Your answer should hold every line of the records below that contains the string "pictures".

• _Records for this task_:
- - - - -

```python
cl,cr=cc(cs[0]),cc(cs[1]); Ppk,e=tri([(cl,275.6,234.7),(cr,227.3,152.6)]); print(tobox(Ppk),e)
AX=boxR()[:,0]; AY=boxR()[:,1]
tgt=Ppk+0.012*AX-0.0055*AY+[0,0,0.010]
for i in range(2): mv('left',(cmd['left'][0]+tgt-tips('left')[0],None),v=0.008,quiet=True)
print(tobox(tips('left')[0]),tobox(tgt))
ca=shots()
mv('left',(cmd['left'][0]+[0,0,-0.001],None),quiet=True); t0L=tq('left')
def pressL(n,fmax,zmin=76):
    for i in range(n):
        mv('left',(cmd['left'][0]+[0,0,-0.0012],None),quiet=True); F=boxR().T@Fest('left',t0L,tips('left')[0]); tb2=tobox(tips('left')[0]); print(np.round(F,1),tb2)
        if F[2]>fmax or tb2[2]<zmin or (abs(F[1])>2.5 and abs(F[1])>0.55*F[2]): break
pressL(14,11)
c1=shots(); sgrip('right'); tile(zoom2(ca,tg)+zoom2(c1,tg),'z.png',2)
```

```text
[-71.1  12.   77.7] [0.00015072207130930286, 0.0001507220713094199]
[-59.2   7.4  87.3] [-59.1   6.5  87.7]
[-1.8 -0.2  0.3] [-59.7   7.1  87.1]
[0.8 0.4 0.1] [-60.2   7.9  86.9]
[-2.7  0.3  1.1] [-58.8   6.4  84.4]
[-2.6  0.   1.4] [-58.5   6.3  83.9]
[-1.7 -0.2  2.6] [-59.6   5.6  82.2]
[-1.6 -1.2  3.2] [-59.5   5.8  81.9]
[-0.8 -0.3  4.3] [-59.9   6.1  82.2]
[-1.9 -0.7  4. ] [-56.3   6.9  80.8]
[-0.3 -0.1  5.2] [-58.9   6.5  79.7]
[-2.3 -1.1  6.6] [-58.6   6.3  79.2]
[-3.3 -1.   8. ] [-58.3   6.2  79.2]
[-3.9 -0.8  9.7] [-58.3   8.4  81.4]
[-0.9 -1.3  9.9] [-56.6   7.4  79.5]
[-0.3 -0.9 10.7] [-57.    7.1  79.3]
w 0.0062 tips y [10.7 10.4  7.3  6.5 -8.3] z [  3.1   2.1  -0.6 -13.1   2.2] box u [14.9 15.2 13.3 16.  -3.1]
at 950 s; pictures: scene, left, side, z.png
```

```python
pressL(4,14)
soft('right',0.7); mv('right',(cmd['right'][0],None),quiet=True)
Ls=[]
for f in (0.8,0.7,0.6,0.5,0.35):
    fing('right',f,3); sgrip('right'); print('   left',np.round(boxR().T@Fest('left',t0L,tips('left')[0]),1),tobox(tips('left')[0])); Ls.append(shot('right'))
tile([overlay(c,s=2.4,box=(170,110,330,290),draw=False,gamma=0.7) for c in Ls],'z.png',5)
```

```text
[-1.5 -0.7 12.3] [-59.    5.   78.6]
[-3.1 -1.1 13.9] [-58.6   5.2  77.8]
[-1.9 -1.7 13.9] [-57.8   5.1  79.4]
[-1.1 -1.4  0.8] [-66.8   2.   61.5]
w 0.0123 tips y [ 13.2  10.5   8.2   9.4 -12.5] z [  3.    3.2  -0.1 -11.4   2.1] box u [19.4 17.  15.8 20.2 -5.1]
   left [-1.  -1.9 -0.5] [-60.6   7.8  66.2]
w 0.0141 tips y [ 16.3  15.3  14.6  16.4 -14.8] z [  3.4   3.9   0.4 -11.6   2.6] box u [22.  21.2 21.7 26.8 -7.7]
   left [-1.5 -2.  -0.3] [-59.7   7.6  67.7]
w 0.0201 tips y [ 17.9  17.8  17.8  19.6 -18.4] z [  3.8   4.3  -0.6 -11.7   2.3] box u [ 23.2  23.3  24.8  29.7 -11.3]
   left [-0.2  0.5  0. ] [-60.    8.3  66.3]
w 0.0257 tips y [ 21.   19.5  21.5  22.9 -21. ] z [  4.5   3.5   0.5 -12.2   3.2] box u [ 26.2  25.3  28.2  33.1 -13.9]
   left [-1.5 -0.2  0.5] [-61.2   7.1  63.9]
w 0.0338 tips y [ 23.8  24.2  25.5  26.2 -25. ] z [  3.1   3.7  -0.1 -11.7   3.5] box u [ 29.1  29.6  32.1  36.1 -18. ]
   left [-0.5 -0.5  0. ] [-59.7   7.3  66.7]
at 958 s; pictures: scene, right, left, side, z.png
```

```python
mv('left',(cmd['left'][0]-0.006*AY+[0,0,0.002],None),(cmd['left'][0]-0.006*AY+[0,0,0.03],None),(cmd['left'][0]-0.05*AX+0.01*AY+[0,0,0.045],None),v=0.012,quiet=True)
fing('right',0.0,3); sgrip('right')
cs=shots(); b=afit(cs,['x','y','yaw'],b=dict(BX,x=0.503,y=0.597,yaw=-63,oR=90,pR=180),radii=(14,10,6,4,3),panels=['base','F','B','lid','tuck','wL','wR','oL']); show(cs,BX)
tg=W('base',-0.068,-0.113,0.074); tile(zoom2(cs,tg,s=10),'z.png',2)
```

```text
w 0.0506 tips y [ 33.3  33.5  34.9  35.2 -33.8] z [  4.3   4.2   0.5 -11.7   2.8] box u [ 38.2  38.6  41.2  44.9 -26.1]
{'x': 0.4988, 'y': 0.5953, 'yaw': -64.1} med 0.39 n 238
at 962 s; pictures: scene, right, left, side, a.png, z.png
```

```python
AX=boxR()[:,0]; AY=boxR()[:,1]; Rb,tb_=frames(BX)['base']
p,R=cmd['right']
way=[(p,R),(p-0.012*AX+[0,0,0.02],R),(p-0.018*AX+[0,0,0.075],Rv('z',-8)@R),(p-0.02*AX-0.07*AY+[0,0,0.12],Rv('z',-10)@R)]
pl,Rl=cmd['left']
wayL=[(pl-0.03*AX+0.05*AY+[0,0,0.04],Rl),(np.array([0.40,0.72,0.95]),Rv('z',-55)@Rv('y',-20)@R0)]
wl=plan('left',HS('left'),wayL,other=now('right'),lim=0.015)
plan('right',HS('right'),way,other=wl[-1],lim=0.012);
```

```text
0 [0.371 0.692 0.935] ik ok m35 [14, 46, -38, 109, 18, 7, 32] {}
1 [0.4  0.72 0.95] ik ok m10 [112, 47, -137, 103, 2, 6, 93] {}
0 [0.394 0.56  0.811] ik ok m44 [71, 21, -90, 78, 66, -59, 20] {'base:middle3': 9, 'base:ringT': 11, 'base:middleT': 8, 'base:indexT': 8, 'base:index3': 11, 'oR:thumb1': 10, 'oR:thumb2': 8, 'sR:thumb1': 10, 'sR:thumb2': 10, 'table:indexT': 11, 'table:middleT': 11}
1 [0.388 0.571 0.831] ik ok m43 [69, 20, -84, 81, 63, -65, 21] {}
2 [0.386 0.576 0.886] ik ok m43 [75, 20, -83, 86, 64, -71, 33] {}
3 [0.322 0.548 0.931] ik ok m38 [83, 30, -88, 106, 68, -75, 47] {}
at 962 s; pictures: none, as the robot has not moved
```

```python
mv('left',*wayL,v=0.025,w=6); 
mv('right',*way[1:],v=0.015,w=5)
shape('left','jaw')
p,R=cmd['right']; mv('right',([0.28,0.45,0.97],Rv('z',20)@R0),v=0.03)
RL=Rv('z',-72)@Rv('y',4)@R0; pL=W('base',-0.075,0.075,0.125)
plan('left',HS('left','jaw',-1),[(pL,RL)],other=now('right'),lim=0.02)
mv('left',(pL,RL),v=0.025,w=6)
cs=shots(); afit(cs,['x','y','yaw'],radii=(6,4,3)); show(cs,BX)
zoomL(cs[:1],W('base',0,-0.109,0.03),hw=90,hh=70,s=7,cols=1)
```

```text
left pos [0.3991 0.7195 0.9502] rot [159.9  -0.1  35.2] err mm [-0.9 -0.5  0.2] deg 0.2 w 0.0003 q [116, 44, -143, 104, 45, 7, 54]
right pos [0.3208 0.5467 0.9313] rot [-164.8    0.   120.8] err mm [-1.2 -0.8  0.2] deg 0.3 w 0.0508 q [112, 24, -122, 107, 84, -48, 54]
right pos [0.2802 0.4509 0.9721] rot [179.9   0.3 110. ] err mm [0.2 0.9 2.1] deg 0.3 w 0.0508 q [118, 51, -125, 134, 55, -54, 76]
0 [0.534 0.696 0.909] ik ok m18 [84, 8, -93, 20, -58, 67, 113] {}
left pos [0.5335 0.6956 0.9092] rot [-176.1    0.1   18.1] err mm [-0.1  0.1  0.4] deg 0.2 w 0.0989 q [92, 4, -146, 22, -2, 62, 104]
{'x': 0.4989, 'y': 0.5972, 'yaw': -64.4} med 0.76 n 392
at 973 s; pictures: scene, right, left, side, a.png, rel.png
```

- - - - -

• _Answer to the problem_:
at 950 s; pictures: scene, left, side, z.png
at 958 s; pictures: scene, right, left, side, z.png
at 962 s; pictures: scene, right, left, side, a.png, z.png
at 962 s; pictures: none, as the robot has not moved
at 973 s; pictures: scene, right, left, side, a.png, rel.png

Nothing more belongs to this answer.